This is not directly related to the any of the specific issues we normally post on here, but I just wanted to note that former Senator William Proxmire
has died.
As Samantha Power explained in her book "
A Problem From Hell: America and the Age of Genocide," Proxmire led the effort to get the United States to ratify the Genocide Convention. It took him 19 years and 3,221 daily speeches on the Senate floor before it happened.
The Genocide Convention Implementation Act of 1987 is better known as "The Proxmire Act."
Sadly, only this
Milwaukee Journal Sentinel article even bothers to mention it
Proxmire himself felt that his greatest legislative achievement was Senate passage of an anti-genocide treaty.
He delivered more than 3,000 speeches on the Senate floor over 19 years to shame the Senate into ratifying the international agreement.

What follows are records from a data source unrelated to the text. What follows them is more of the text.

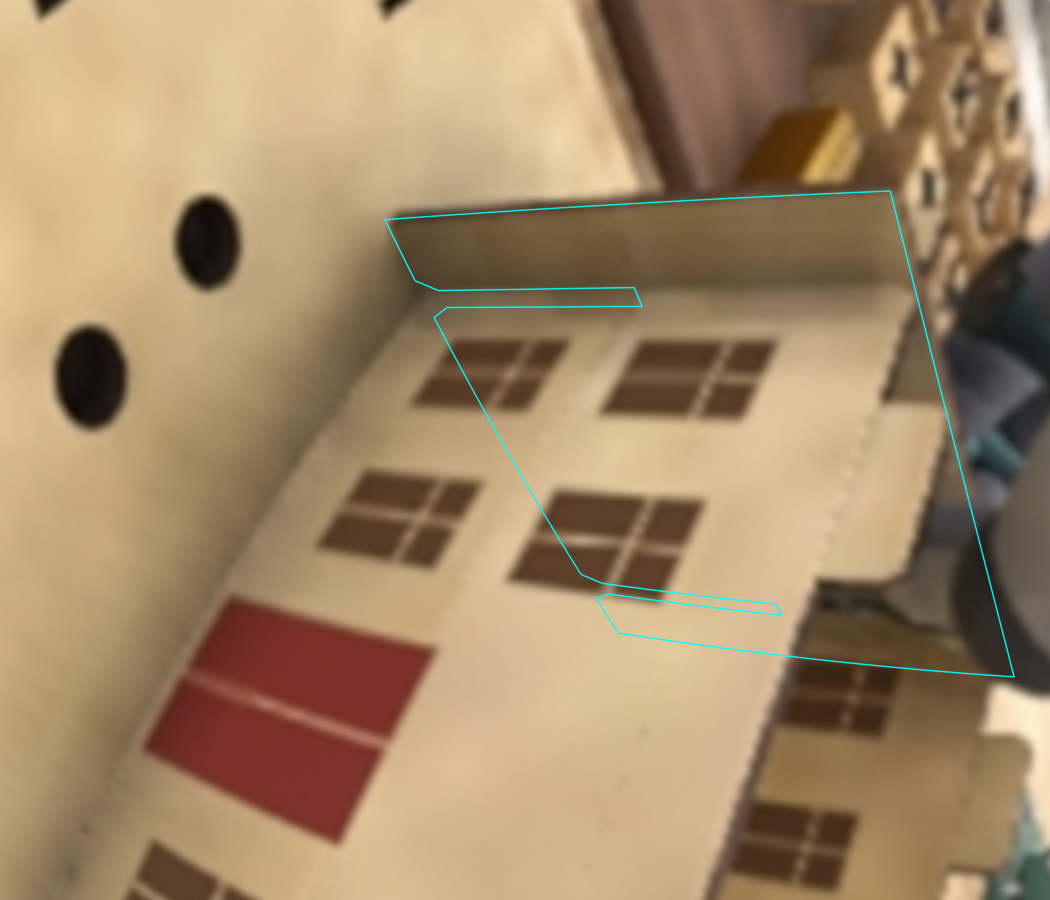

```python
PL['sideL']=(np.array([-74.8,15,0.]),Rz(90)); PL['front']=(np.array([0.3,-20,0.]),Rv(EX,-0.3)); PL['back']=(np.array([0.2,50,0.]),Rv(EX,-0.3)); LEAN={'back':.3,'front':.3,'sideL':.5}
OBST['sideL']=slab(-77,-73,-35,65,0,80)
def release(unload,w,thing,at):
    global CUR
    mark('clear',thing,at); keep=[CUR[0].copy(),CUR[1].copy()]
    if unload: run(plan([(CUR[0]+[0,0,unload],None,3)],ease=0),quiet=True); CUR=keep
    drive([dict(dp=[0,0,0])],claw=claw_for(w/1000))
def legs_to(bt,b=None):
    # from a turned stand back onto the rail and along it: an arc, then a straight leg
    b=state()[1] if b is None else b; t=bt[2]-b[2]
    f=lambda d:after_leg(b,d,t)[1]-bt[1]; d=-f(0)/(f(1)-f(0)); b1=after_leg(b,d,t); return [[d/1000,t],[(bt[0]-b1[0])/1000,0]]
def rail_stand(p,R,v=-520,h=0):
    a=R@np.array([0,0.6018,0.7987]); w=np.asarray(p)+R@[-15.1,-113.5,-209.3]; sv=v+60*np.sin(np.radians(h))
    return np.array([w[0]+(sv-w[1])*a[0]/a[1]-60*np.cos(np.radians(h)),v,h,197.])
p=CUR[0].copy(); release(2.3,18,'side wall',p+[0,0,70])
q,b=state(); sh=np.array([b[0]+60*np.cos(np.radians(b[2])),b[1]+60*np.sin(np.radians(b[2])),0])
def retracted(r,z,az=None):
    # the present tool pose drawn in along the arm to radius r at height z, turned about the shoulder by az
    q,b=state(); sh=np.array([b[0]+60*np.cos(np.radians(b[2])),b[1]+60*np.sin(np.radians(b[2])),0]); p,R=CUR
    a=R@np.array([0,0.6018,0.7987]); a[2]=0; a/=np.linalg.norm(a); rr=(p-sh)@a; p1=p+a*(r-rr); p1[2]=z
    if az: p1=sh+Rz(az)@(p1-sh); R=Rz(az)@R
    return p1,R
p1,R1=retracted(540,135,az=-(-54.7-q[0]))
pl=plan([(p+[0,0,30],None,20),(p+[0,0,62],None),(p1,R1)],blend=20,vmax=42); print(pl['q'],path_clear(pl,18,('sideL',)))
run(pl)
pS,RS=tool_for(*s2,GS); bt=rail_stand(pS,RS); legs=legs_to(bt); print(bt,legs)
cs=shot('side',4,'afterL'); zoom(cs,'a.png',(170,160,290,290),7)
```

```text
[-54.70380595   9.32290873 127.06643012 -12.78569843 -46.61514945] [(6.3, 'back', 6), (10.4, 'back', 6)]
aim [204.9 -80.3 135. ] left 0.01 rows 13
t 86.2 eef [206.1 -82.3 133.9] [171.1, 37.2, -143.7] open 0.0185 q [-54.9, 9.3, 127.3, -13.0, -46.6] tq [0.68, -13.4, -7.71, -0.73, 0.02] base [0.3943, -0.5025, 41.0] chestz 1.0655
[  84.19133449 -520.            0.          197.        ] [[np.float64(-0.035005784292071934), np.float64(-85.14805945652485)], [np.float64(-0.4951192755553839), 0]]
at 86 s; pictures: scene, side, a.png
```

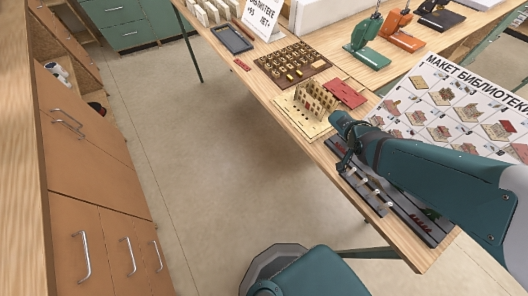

The treaty originally had been adopted in 1948 by the United Nations as a reaction against the murder of more than 6 million Jews by Nazi Germany in World War II. The Senate passed it in 1986.
UPDATE: The New York Times also mentions it
But he counted among his most significant accomplishments the government's 1986 approval of an international treaty outlawing genocide, for which he had delivered more than 3,000 speeches in the Senate over a 19-year period and which President Ronald Reagan finally signed into law in 1988. It took 40 years for the United States to join 97 other countries in a treaty outlawing genocide and it would not have done so were it not for Mr. Proxmire's tenacity. For two decades he would deliver a speech in favor of the treaty every morning the Senate was in session.